— Ну просто Гальцов... Какой Гальцов? Кавалер.
— Кавалер?.. — переспросила Лукерья. — Вот тебе, шкура ты барабанная...— и мать ударила Ольгу по плечу валенком.
Ольга промолчала, а мать снова грозно замахнулась на нее валенком.
— Как начну я тебя возить, только подставляй, где зудит.
— За что, мама?
— Ты знаешь за что...— Лукерья бросила на печку валенок, сняла другой. Ольга ожидала, что и другой валенок тоже пройдется по ней, но мать подержала его в руке и бросила на печь.
— Заботься о тебе, ночь не спи, а она с кавалерами по ночам начала разгуливать..
— Он же только проводил.
— Я знаю эти проводы ваши.
— А что будет?..
— Не пойдёшь больше никуда, вот что! С этаких пор начала по ночам шляться, какой из тебя человек будет?..
Ольга тихо улеглась в постель. Часы показывали четыре. Мать впервые в жизни ударила ее. Не было больно, но сердце стиснула тоска.
ГЛАВА IV
Знакомство с Гальцовым раскрыло перед Ольгой новый мир чувств и желаний. Вечером, придя с работы, она одевалась в свое лучшее платье и прихорашивалась у зеркала.

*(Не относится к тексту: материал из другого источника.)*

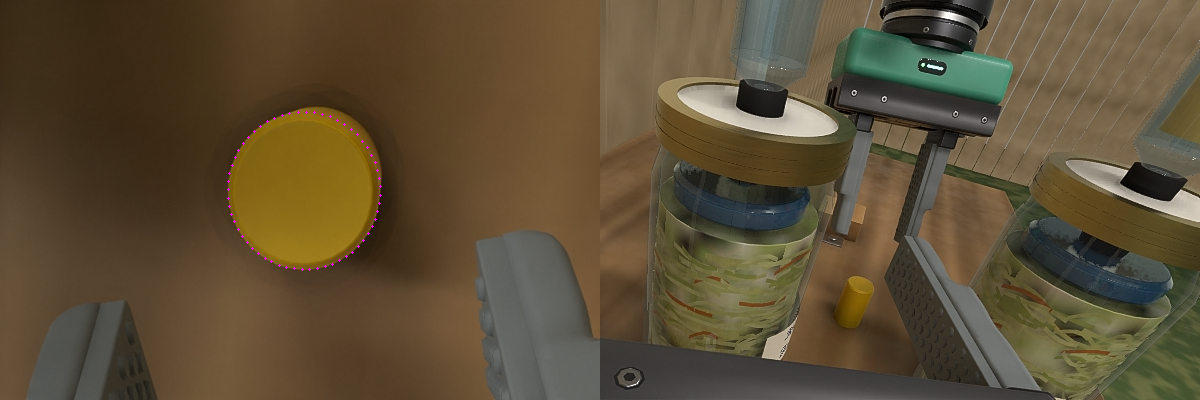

Заплетая косу, она украшала ее широкой шелковой лентой и примеряла, как будет красивей коса — сзади или перекинутая вперед, через плечо. Как-то она увидела у одной девушки, что волосы ее заплетены в две толстые косы, без лент, а концы их просто распущены. Ей понравилось это, и она, собираясь гулять, сделала также.
— Ты где эту моду нашла, две косы заплетать? — спросила мать.
— Видела.
— На ком?
Ольга сказала.
— Господам всегда, что дурно то и потешно. Расплети.
— А что тебе, мама, жалко?..
— Я говорю, расплети, чтобы я не видела.
— А я не расплету, мне так лучше.
— Ты что?.. Ты думаешь, что ты уже взрослая?.. Сама большая, сама маленькая?.. Избаловала тебя мать. Воспитывала — пальцем не тронула... Другие своих дочерей до полусмерти бьют.
— Значит, не заслуживала, если не била.
— А ты зуби свои долгие не выставляй, язык свой придержи, не спорь со мной. Расплети свои косы дурацкие сейчас же. Замуж пойдешь, тогда тебе заплетут две косы, а сейчас ты еще девушка.
Скрепя сердце, Ольга расплела косы и заплела одну. А немного погодя ушла к себе в садик и там заплела снова две косы.
Она часто заходила на ту улицу, где жил Гальцов. Проходя мимо дома, украдкой смотрела на окна, желая увидеть в окне знакомое, дорогое ей лицо. И чуть дрогнет в окне занавеска, как ее сердце учащенно забьется.
Иной раз тайком от матери она брала карты и раскладывала их. Но гадать она не умела.
«Сходить бы к Афоне, она умеет»,— думала она, но Афоня с того вечера вдруг резко изменилась к ней: молчала и явно сторонилась ее. Что случилось?..— Ольга не знала. Она не чувствовала за собой вины перед Афоней. Раз Ольга робко спросила мать:
— Мама, ты умеешь на картах ворожить?
— А тебе чего, ворожить, что ли, надо?..
— Да.
— Насчет чего?..
— Да так.
— Не ври-ка... Так... Не вижу, что ли, я, что в голову тебе въехало. Рано еще тебе этим заниматься... Да и я не умею. Вон, Степанида идет к нам, ее попроси, она умеет.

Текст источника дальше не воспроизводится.